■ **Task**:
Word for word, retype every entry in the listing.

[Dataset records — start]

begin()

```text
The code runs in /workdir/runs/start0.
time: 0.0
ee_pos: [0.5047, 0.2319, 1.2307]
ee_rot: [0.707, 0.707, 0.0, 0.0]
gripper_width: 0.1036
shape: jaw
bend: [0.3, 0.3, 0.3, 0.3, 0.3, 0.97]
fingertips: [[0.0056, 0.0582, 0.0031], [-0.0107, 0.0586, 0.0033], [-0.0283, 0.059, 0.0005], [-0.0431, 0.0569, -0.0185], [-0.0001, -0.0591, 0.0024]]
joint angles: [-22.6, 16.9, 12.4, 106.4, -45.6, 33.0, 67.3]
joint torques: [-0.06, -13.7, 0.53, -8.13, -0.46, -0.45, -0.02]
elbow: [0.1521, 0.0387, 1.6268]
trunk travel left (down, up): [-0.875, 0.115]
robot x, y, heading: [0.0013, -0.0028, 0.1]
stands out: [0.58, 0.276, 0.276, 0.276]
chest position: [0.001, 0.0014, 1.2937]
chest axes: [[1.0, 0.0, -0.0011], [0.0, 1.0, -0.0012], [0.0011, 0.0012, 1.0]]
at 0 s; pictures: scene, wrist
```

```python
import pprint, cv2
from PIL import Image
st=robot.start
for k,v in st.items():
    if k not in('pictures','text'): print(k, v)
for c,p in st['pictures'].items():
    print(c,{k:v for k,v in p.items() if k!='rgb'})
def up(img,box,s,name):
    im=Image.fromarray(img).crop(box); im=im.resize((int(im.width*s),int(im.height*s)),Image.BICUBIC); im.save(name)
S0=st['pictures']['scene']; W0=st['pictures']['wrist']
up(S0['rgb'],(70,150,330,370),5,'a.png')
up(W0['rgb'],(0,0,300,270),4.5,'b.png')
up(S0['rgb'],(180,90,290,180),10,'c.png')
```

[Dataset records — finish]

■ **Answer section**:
begin()

```text
The code runs in /workdir/runs/start0.
time: 0.0
ee_pos: [0.5047, 0.2319, 1.2307]
ee_rot: [0.707, 0.707, 0.0, 0.0]
gripper_width: 0.1036
shape: jaw
bend: [0.3, 0.3, 0.3, 0.3, 0.3, 0.97]
fingertips: [[0.0056, 0.0582, 0.0031], [-0.0107, 0.0586, 0.0033], [-0.0283, 0.059, 0.0005], [-0.0431, 0.0569, -0.0185], [-0.0001, -0.0591, 0.0024]]
joint angles: [-22.6, 16.9, 12.4, 106.4, -45.6, 33.0, 67.3]
joint torques: [-0.06, -13.7, 0.53, -8.13, -0.46, -0.45, -0.02]
elbow: [0.1521, 0.0387, 1.6268]
trunk travel left (down, up): [-0.875, 0.115]
robot x, y, heading: [0.0013, -0.0028, 0.1]
stands out: [0.58, 0.276, 0.276, 0.276]
chest position: [0.001, 0.0014, 1.2937]
chest axes: [[1.0, 0.0, -0.0011], [0.0, 1.0, -0.0012], [0.0011, 0.0012, 1.0]]
at 0 s; pictures: scene, wrist
```

```python
import pprint, cv2
from PIL import Image
st=robot.start
for k,v in st.items():
    if k not in('pictures','text'): print(k, v)
for c,p in st['pictures'].items():
    print(c,{k:v for k,v in p.items() if k!='rgb'})
def up(img,box,s,name):
    im=Image.fromarray(img).crop(box); im=im.resize((int(im.width*s),int(im.height*s)),Image.BICUBIC); im.save(name)
S0=st['pictures']['scene']; W0=st['pictures']['wrist']
up(S0['rgb'],(70,150,330,370),5,'a.png')
up(W0['rgb'],(0,0,300,270),4.5,'b.png')
up(S0['rgb'],(180,90,290,180),10,'c.png')
```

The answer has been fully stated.